Entidades representativas dos gestores em Ciência e Tecnologia, dos servidores do CNPq e do MCTIC também rechaçaram a decisão do ministério, sobre a qual alegam não terem sido consultados. “A portaria terá forte impacto no fomento as Ciências Sociais e nas Ciências Básicas, na medida em que estabelece como prioridade para financiamento apenas as pesquisas nas áreas tecnológicas. As consequências para a ciência de modo geral, e para aqueles campos do conhecimento que por sua natureza ou por sua dinâmica não estão atreladas de imediato a produção de tecnologias podem ser incomensuráveis”, apontam em nota conjunta o Sindicato dos Gestores em Ciência e Tecnologia (SinGCT), a Associação dos Servidores do CNPq (Ascon) e a Associação dos Servidores do MCTIC (ASCT).
Para as entidades, o atraso que determinações do MCTI impõe às pesquisas, seus centros de produção e seus pesquisadores, submetidos ao corte total ou redução drástica de financiamento, pode levar a um forte desequilíbrio entre os campos do conhecimento.
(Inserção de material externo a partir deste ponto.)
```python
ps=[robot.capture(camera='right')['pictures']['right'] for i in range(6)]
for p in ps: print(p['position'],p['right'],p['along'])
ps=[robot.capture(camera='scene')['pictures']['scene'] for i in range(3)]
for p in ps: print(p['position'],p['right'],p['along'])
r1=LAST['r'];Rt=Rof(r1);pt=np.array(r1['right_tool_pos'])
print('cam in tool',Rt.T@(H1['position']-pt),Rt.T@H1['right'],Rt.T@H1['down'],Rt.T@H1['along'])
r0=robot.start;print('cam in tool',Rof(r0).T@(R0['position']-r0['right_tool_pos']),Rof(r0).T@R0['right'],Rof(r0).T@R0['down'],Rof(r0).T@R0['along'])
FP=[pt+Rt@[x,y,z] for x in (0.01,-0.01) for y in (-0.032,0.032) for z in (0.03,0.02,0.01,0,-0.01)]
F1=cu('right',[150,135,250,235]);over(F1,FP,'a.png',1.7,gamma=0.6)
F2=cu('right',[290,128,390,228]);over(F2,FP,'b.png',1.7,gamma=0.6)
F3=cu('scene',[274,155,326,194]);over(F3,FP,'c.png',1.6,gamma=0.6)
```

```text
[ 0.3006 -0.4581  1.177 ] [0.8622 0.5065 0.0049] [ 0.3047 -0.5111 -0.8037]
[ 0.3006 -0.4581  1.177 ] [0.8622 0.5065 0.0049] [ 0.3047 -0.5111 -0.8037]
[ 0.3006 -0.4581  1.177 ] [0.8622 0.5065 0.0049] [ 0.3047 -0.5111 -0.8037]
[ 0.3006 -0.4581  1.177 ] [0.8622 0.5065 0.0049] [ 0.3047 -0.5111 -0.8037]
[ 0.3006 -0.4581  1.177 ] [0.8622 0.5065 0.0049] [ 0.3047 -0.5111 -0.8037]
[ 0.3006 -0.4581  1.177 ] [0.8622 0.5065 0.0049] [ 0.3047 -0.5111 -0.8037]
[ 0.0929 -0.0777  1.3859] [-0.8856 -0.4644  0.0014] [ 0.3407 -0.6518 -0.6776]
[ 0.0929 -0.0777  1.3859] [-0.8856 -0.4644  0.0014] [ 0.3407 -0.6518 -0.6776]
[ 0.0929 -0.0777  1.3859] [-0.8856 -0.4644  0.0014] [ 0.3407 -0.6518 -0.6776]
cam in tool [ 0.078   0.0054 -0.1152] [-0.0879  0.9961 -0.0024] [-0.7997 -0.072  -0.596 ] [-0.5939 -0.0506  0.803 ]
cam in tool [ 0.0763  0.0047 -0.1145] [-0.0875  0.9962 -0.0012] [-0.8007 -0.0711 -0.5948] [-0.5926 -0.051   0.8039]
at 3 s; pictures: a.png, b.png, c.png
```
Além disso, promover “um rebaixamento de nossa inserção no campo da produção mundial do conhecimento, na solução dos problemas nacionais e nos próprios objetivos buscados na Portaria”.
Vale destacar que também nesse mês de março, a Capes publicou portaria com novo método para destinação de bolsas que implicará em redução significativa do número de bolsas em diversos programas de pós-graduação nas universidades públicas brasileiras.